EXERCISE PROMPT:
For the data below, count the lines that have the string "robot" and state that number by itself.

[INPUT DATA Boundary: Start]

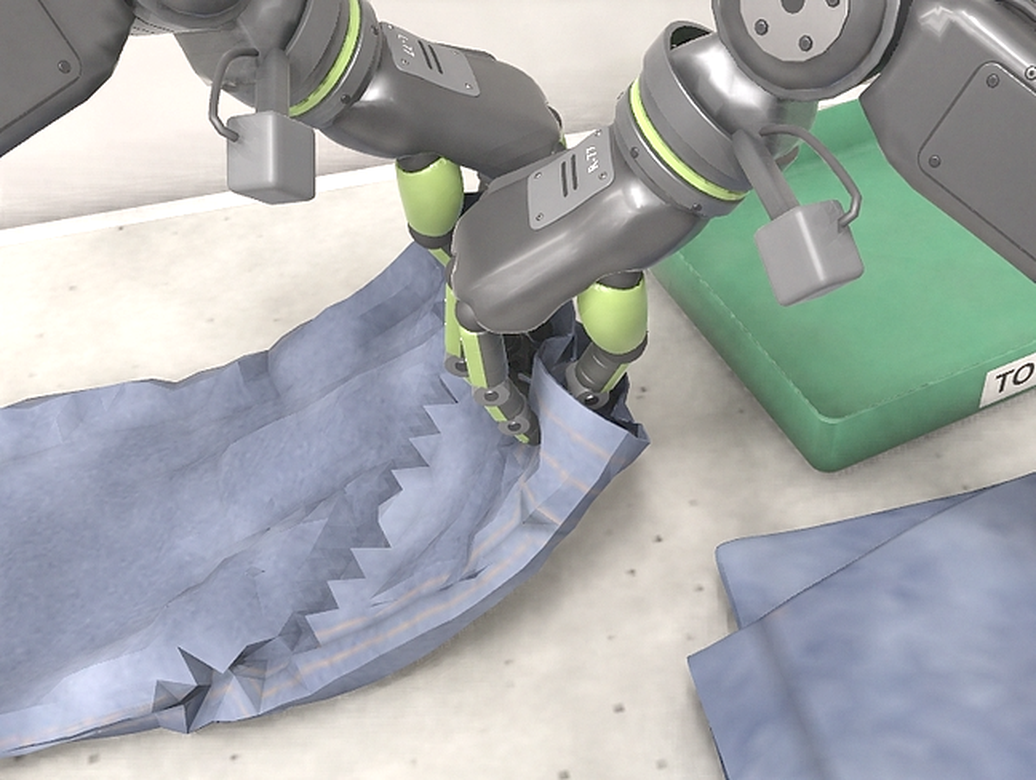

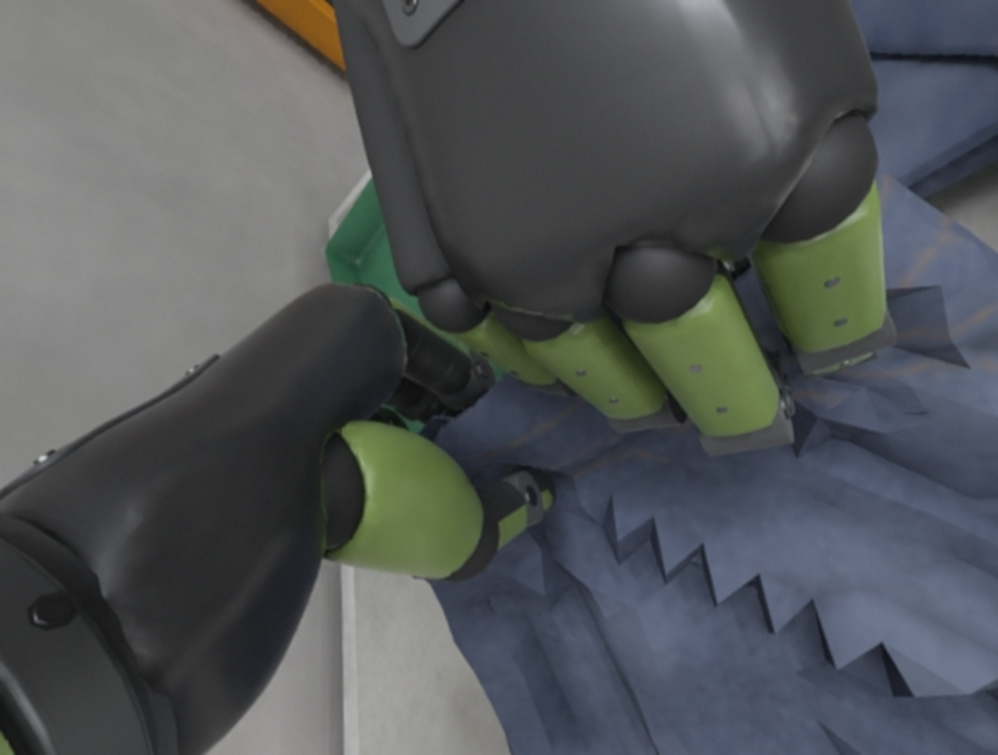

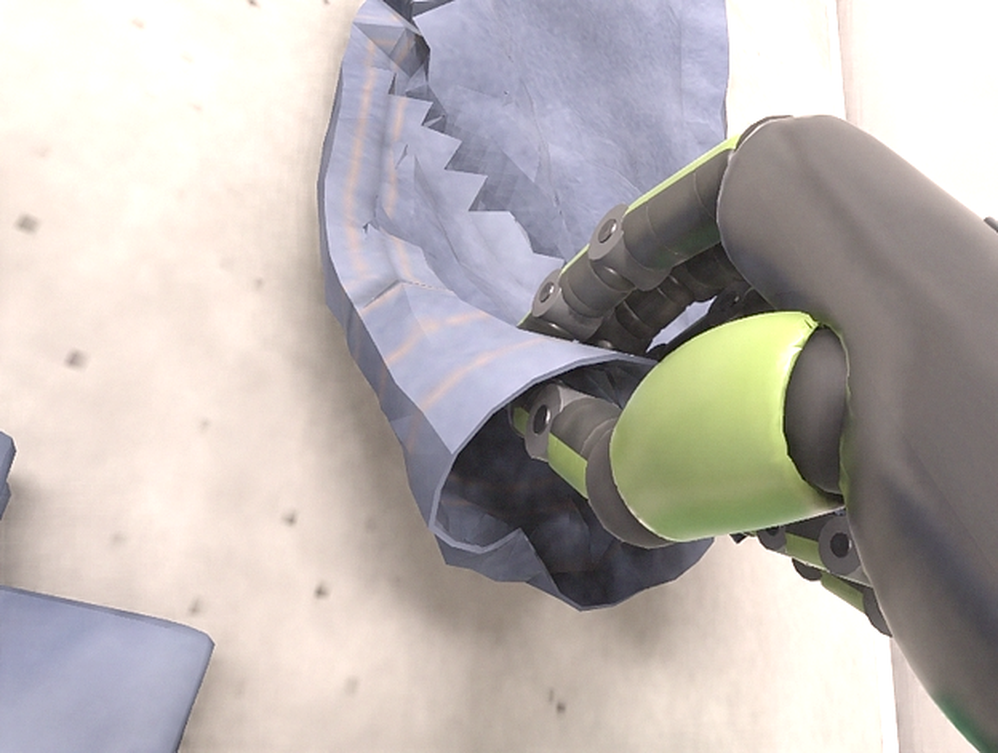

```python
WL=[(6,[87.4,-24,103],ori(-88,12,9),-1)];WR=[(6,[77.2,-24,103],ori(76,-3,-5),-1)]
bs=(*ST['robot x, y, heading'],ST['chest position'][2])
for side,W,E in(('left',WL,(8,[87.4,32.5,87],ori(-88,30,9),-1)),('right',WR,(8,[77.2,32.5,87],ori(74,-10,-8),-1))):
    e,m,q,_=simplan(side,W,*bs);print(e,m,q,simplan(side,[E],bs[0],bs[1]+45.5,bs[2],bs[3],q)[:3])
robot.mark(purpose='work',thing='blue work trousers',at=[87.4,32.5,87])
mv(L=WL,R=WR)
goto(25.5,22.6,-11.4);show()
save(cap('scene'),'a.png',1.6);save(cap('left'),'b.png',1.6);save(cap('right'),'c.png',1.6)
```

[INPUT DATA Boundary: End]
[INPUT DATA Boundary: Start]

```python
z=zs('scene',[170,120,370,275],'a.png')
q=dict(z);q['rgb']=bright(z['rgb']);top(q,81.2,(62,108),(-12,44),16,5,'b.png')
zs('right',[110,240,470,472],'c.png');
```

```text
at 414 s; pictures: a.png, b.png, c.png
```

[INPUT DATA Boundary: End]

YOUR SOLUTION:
2